What Is A Supply Agreement & What Should It Include?
A supply agreement is the bedrock for critical business relationships.
These agreements are legally binding contracts that set out how a supplier and a buyer will work together in relation to their goods and/or services, helping ensure clarity, consistency, and accountability in business.
Supply agreements are naturally varied, as every situation is different. However, there are consistent elements that are included in and are relevant to every agreement, which we have summarised in this article. Understanding these is key to not only understanding ‘what is a supply agreement?’, but also how having one in place can enable positive business relationships.
- Contractual Clarity
When forming business relationships, it can feel obvious who you are dealing with and what is being supplied. From practice, however, we often see that handshake deals do not always consider fundamental details. To ensure contractual clarity, a supply agreement can set out the following important terms:
Parties Involved: In a complex business structure, it is important that all parties understand who they are dealing with. The supply agreement should clearly outline this and identify the involved parties.

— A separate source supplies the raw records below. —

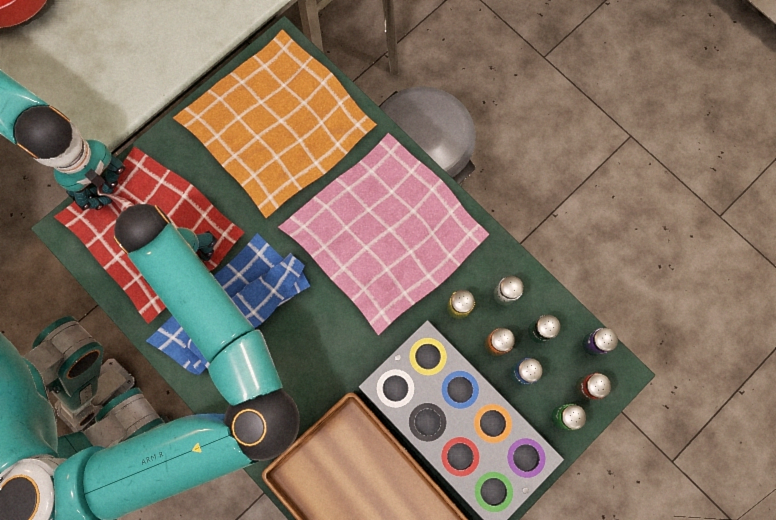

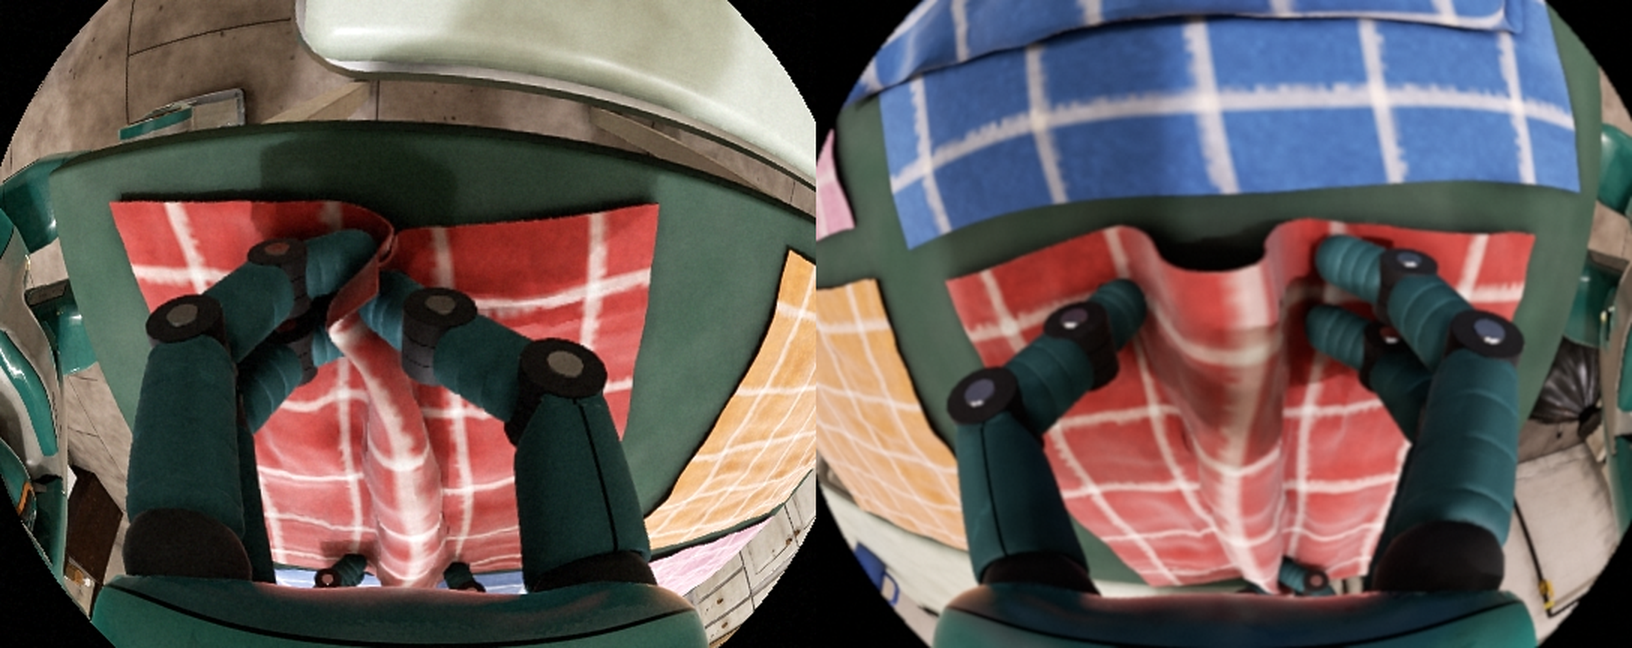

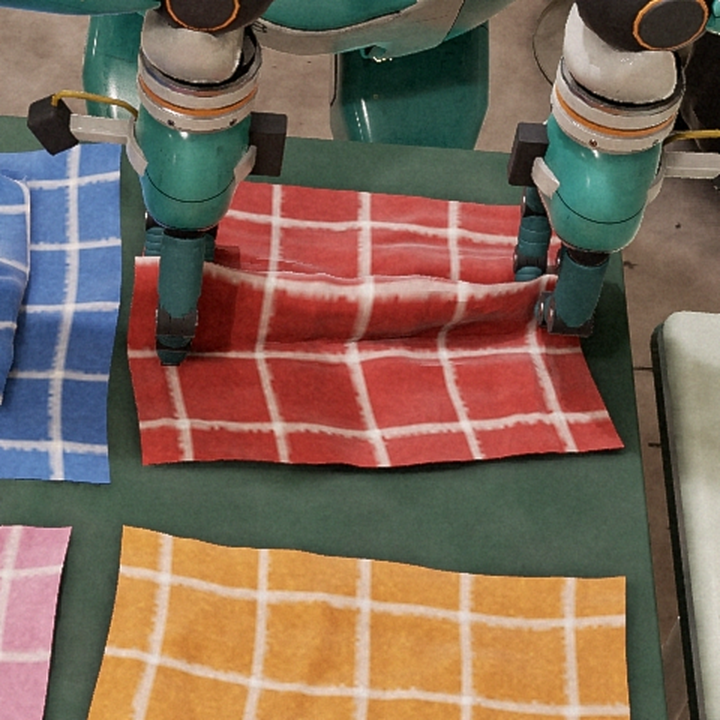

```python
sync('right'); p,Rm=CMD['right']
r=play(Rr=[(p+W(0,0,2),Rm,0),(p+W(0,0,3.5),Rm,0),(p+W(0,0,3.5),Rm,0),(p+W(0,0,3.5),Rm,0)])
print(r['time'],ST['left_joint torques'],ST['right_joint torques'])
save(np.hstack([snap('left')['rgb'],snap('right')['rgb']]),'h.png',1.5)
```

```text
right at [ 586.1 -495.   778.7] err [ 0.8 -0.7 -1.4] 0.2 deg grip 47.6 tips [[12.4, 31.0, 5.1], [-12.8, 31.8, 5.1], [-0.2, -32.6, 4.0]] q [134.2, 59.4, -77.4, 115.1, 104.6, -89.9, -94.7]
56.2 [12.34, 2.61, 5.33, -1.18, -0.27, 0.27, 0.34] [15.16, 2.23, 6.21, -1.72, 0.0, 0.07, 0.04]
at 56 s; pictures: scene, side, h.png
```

Goods/Services Description: Detailed specifications of what is to be supplied should also be included to avoid ambiguity or disparity in quality control.
Quantity and Delivery: In many situations, a supply agreement can also provide contractual clarity by stating how much a customer is due to order, when and where deliveries should take place, and how often.
- Pricing and Payment Terms
Clear pricing (including total costs and applicable taxes) and how pricing may change based on different parameters or change over time are crucial to agree on at the outset of any business relationship. These terms can be outlined in a supply agreement, including how and when payments should be made (including schedules and timescales where necessary), methods for payment, and whether there are penalties for late payments.
- Quality and Standards
A detailed system for dealing with quality standards should always be included in the agreement. Parties may otherwise have widely different expectations on standards, which will often lead to disputes, extra costs and delays.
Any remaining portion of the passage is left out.